Six al-Qaida militants also were killed in the northern city of Mosul, the military said.
Iraq's government, meanwhile, sent a delegation of five Shiite politicians to Iran carrying documents and other material they claim indicates Tehran is supplying weapons and training for Shiite militiamen who are fighting U.S. and Iraqi troops.The U.S. military has recently stepped up similar allegations. Iran denies it is fueling violence in Iraq, saying it trying to promote stability in the neighboring country.
Fighting in Sadr City — a base for the Mahdi Army militia — intensified after anti-American cleric Muqtada al-Sadr threatened last week to wage "open war" on U.S.-led troops trying to exert control, with the help of Iraqi forces, over the district, which is home to nearly half of Baghdad's population.
Prime Minister Nouri Al-Maliki, a Shiite, repeated his vow to disarm Shiite militias, saying he was determined to "fight outlaws until they give in to the sovereignty of the state."
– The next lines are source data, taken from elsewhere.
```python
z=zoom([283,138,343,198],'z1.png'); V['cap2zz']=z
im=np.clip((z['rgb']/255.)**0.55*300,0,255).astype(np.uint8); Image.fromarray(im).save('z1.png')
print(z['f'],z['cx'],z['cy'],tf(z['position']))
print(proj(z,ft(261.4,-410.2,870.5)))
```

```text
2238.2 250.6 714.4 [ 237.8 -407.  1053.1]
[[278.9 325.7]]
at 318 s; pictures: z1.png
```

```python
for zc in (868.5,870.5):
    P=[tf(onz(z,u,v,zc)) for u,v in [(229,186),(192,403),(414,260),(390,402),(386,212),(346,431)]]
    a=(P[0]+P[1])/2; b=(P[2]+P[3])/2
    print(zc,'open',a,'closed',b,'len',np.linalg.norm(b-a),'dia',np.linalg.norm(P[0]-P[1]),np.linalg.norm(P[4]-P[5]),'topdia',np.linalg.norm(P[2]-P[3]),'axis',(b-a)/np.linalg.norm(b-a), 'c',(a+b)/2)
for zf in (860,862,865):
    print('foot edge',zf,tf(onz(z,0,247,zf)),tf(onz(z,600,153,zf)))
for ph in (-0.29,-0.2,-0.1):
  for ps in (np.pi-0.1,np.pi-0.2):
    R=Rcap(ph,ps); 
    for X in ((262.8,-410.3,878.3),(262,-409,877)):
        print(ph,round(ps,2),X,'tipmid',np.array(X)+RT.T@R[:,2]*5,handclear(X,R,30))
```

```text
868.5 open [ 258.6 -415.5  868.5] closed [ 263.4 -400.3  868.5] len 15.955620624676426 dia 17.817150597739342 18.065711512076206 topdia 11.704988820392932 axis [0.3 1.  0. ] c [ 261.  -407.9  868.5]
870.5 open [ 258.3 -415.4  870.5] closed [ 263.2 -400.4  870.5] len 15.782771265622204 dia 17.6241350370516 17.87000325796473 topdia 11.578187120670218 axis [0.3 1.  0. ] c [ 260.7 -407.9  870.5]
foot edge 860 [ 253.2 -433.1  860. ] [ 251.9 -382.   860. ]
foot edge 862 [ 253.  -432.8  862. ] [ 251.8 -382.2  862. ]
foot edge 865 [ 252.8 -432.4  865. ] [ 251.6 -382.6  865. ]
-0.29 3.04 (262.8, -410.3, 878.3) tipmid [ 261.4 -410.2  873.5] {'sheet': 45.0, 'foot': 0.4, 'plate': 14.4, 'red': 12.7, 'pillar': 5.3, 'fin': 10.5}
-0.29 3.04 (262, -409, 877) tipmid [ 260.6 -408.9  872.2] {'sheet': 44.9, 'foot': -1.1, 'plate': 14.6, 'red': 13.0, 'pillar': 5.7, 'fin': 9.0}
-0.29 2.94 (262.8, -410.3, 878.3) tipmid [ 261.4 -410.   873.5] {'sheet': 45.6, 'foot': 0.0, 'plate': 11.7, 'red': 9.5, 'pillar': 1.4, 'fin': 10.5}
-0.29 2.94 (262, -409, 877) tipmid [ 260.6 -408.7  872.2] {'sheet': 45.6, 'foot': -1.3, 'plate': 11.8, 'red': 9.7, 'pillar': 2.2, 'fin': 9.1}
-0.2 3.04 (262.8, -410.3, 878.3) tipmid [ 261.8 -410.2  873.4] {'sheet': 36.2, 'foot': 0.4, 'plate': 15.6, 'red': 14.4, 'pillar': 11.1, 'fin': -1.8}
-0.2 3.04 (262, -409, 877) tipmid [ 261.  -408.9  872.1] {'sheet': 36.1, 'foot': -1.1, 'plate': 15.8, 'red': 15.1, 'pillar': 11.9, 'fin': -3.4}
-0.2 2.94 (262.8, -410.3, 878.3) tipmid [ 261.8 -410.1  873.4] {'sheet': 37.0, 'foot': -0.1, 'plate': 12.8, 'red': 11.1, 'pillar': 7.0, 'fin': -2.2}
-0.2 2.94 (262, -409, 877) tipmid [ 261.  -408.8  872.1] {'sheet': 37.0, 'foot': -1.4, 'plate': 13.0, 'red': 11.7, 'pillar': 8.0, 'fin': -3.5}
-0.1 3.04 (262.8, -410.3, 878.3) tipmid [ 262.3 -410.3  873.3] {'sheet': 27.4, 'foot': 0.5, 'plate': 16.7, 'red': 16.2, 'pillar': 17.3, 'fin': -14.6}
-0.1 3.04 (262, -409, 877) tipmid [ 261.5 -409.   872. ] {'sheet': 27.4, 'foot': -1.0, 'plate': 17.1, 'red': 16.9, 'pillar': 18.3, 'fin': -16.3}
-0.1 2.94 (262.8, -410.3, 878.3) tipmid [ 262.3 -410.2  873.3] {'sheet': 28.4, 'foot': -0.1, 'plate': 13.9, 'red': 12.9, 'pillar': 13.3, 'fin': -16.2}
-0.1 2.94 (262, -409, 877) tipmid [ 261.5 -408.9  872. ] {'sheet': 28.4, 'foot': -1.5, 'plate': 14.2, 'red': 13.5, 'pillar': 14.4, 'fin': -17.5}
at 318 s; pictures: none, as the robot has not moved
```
He also appealed to clerics and tribal sheiks in Sadr City "to do their duty and not to allow civilians to be turned into human shields and houses, mosques, markets and schools to be turned into places to store weapons."
U.S.-backed Iraqi forces seized a large stockpile of ammunition, including 10 armor-piercing roadside bombs and dozens of rockets, at a mosque in Abu Dshir, a Shiite enclave in a predominantly Sunni area in southern Baghdad, the military said.